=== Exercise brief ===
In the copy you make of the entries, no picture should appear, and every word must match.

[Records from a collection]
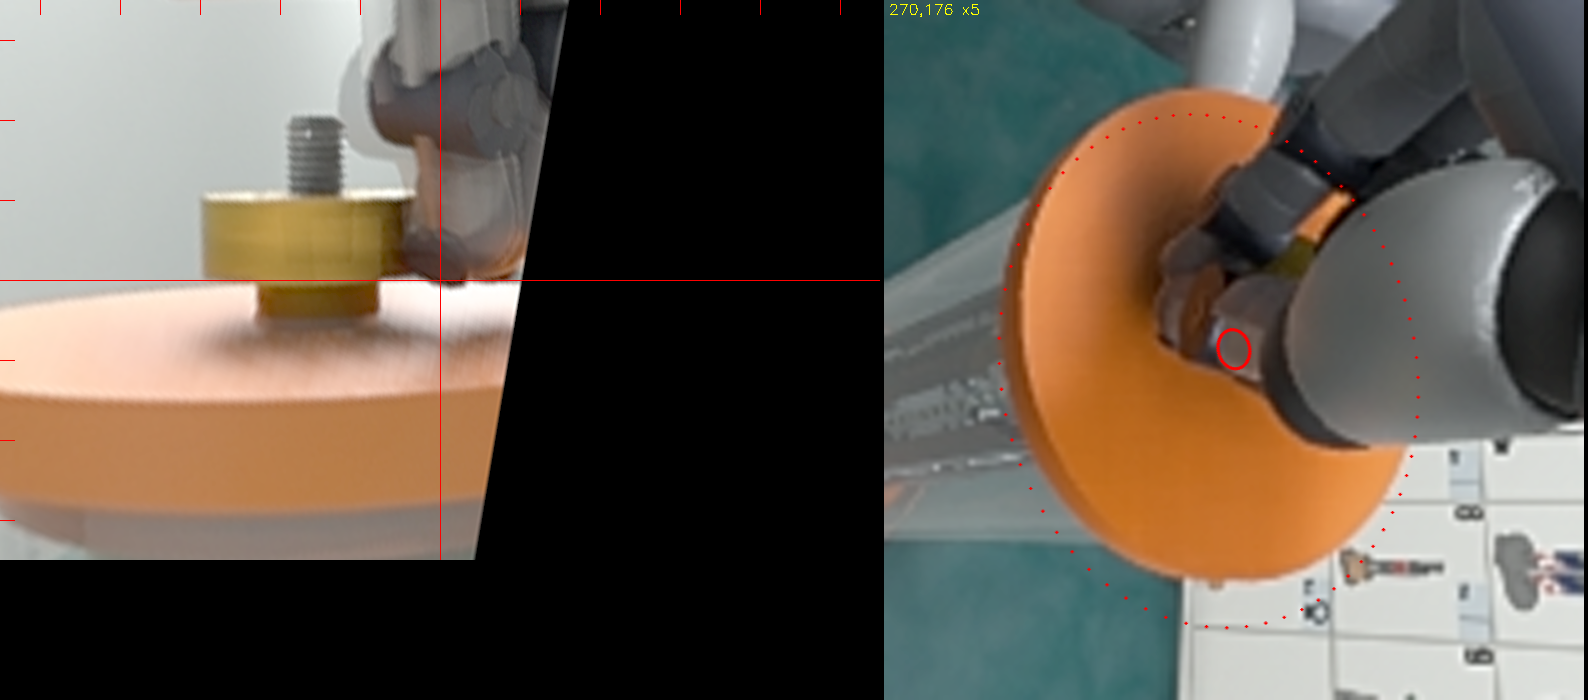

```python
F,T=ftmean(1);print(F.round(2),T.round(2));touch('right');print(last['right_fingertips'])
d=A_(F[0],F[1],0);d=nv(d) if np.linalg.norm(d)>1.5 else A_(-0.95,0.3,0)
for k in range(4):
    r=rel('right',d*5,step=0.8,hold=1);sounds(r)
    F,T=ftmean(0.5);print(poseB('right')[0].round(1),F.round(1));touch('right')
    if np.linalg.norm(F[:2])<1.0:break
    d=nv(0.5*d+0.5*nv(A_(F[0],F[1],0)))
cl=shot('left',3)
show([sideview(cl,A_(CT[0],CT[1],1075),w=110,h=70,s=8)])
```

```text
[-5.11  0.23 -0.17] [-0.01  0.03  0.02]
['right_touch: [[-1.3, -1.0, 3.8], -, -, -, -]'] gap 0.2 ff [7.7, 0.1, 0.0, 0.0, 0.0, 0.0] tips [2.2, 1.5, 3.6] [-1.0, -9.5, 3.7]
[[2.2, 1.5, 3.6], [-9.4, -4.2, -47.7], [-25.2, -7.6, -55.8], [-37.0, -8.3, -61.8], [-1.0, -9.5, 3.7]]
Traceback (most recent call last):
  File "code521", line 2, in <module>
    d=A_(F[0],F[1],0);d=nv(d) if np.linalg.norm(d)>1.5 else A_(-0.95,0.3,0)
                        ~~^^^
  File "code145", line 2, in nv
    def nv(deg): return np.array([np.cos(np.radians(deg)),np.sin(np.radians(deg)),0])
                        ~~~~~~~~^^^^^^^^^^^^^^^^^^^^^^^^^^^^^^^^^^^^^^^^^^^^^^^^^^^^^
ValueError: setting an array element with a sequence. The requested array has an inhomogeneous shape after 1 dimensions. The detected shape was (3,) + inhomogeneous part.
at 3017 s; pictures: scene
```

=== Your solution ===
```python
F,T=ftmean(1);print(F.round(2),T.round(2));touch('right');print(last['right_fingertips'])
d=A_(F[0],F[1],0);d=nv(d) if np.linalg.norm(d)>1.5 else A_(-0.95,0.3,0)
for k in range(4):
    r=rel('right',d*5,step=0.8,hold=1);sounds(r)
    F,T=ftmean(0.5);print(poseB('right')[0].round(1),F.round(1));touch('right')
    if np.linalg.norm(F[:2])<1.0:break
    d=nv(0.5*d+0.5*nv(A_(F[0],F[1],0)))
cl=shot('left',3)
show([sideview(cl,A_(CT[0],CT[1],1075),w=110,h=70,s=8)])
```

```text
[-5.11  0.23 -0.17] [-0.01  0.03  0.02]
['right_touch: [[-1.3, -1.0, 3.8], -, -, -, -]'] gap 0.2 ff [7.7, 0.1, 0.0, 0.0, 0.0, 0.0] tips [2.2, 1.5, 3.6] [-1.0, -9.5, 3.7]
[[2.2, 1.5, 3.6], [-9.4, -4.2, -47.7], [-25.2, -7.6, -55.8], [-37.0, -8.3, -61.8], [-1.0, -9.5, 3.7]]
Traceback (most recent call last):
  File "code521", line 2, in <module>
    d=A_(F[0],F[1],0);d=nv(d) if np.linalg.norm(d)>1.5 else A_(-0.95,0.3,0)
                        ~~^^^
  File "code145", line 2, in nv
    def nv(deg): return np.array([np.cos(np.radians(deg)),np.sin(np.radians(deg)),0])
                        ~~~~~~~~^^^^^^^^^^^^^^^^^^^^^^^^^^^^^^^^^^^^^^^^^^^^^^^^^^^^^
ValueError: setting an array element with a sequence. The requested array has an inhomogeneous shape after 1 dimensions. The detected shape was (3,) + inhomogeneous part.
at 3017 s; pictures: scene
```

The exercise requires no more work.